В госпитале у мамы тоже особенного переполоха не было. Но когда мы ехали в метро обратно, на Порт де Версай объявили, что поезд дальше не пойдет. Мы поднялись наверх, отправились пешком, и только здесь увидели разрушенные дома. Пронеслась пожарная машина, карета скорой помощи. Совсем как в кинохронике.
Это случилось 3 июня 1940 года. Это был первый налет немцев на Париж. Никаких привлекательных с военной точки зрения сооружений здесь не было. Под бомбы попали небольшая площадь, станция метро, жилые дома, населенные обыкновенными мирными людьми.
9 июня меня и тетю Лялю вызвали к главному врачу. Он повел такой разговор:
— Ваша больная безнадежна. Вылечить ее мы, к сожалению, не в силах. Немцы наступают, госпиталь будет эвакуирован. Мы просим забрать вашу больную домой. И ей, и нам так будет легче.
Все это он говорил, избегая смотреть на меня, обращался к одной тете Ляле.

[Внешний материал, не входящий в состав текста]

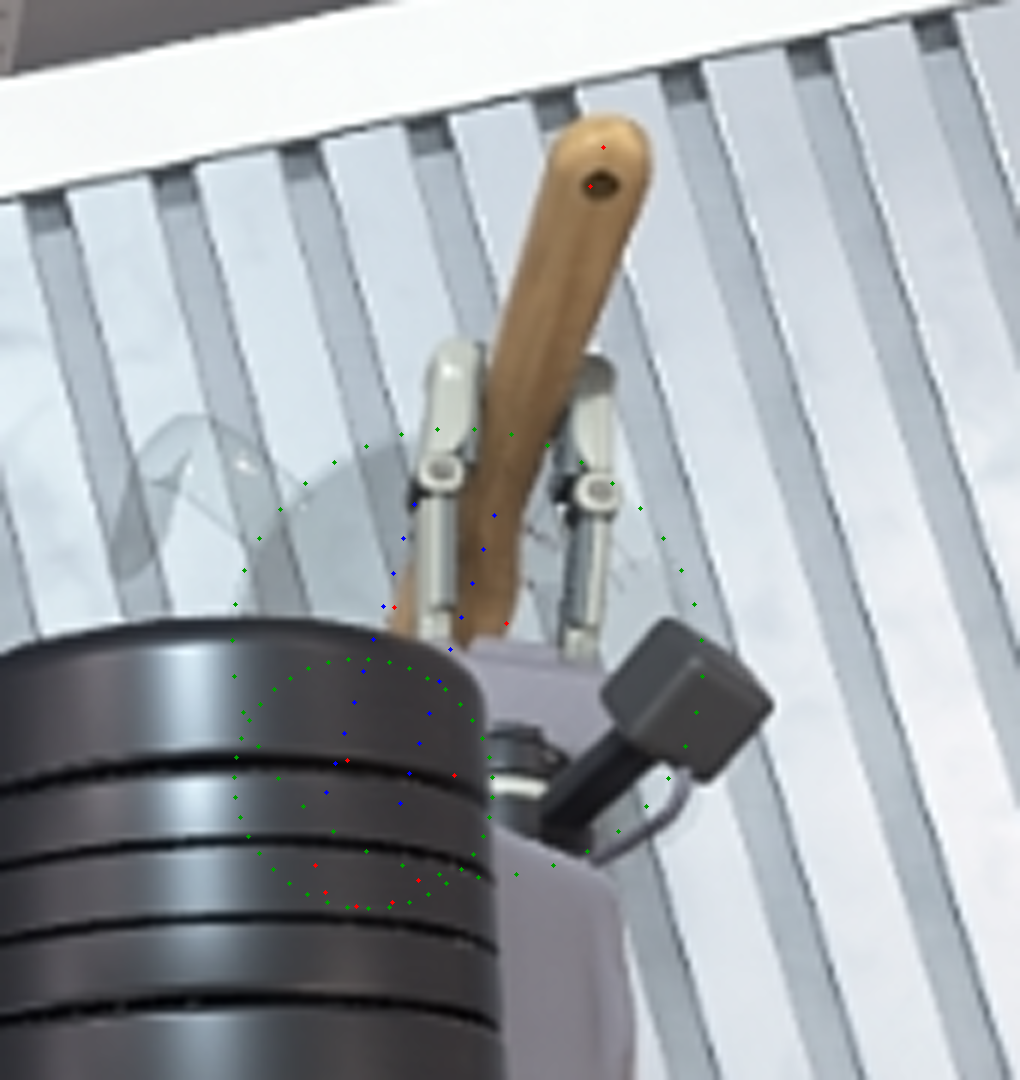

Она ответила согласием, и доктор распорядился, чтобы нам дали санитарную машину перевезти маму.
Мама, довольная выпиской, надела платье без посторонней помощи, даже порывалась самостоятельно собрать вещи и протестовала против санитарной машины. Зачем зря беспокоить людей, сами потихоньку доберемся. Но, поддерживаемая нами с двух сторон, она с трудом одолела широкий коридор и уже без всяких разговоров позволила уложить себя на носилки. Санитары пронесли ее через солнечный двор, подняли носилки и закрепили их в машине. Мы поехали. А по улицам шли первые беженцы. Что мне было до них! Мы везли маму домой. Везли умирать.
Машина прыгала на булыжниках. Тетя Ляля озабоченно придерживала носилки, чтобы их меньше трясло, а мама уверяла, что мы зря тревожимся, ей вполне удобно.
За эти дни тетя Ляля осунулась, глаза стали огромные, как у Пети в детстве. А его самого затянуло в водоворот войны. Почти каждый день, несмотря на беременность, приезжала Жозетт-Клер. Едва переступив порог, спрашивала:
— Писем нет?
Живот ее вполне наметился. Тетя Ляля смотрела на этот аккуратный животик, и глаза ее наполнялись слезами.
Так ехали мы в санитарной машине через весь Париж, и мама все время спрашивала:
— Ну, как там, на улице? Мне не видно.
На запад, на юг шли через город беженцы.
10 июня остановился Сережин завод красок. Саша, как нарочно, пропал, подрядившись увезти из Парижа нанявших его клиентов. Замечательные шелковые платочки приказали долго жить, спрос на них кончился. Какая к черту линия Зигфрида!
Кроме тети Ляли, все остались безработными. Да еще болтались под ногами две собаки, большая и маленькая. Маруся, ладно, а вот с Марленой следовало что-то предпринять. Мы не в силах были прокормить такую большую собаку. Тетя Ляля поговорила со знакомым французом, он согласился взять Марлену к себе на ферму до окончания войны.
Обхватив Марлену двумя руками, уткнувшись в мохнатый загривок, рыдала Татка. Она не могла расстаться со своей «ненаглядной собаченькой». «Собаченька» смущенно помахивала хвостом, вывернувшись из объятий, одним захватом языка слизывала Таткины горячие слезы. Мы ходили кругом и хором увещевали:
— Как маленькая разнюнилась, право!
— Я и есть маленькая девочка! — всхлипывала Татка.
Я уговаривала:
— Кончится война, вернется твоя Марлена. Не навеки же вы с ней расстаетесь.
— Оставь, — тянула меня за рукав бабушка, — пусть выплачется уж разом за все.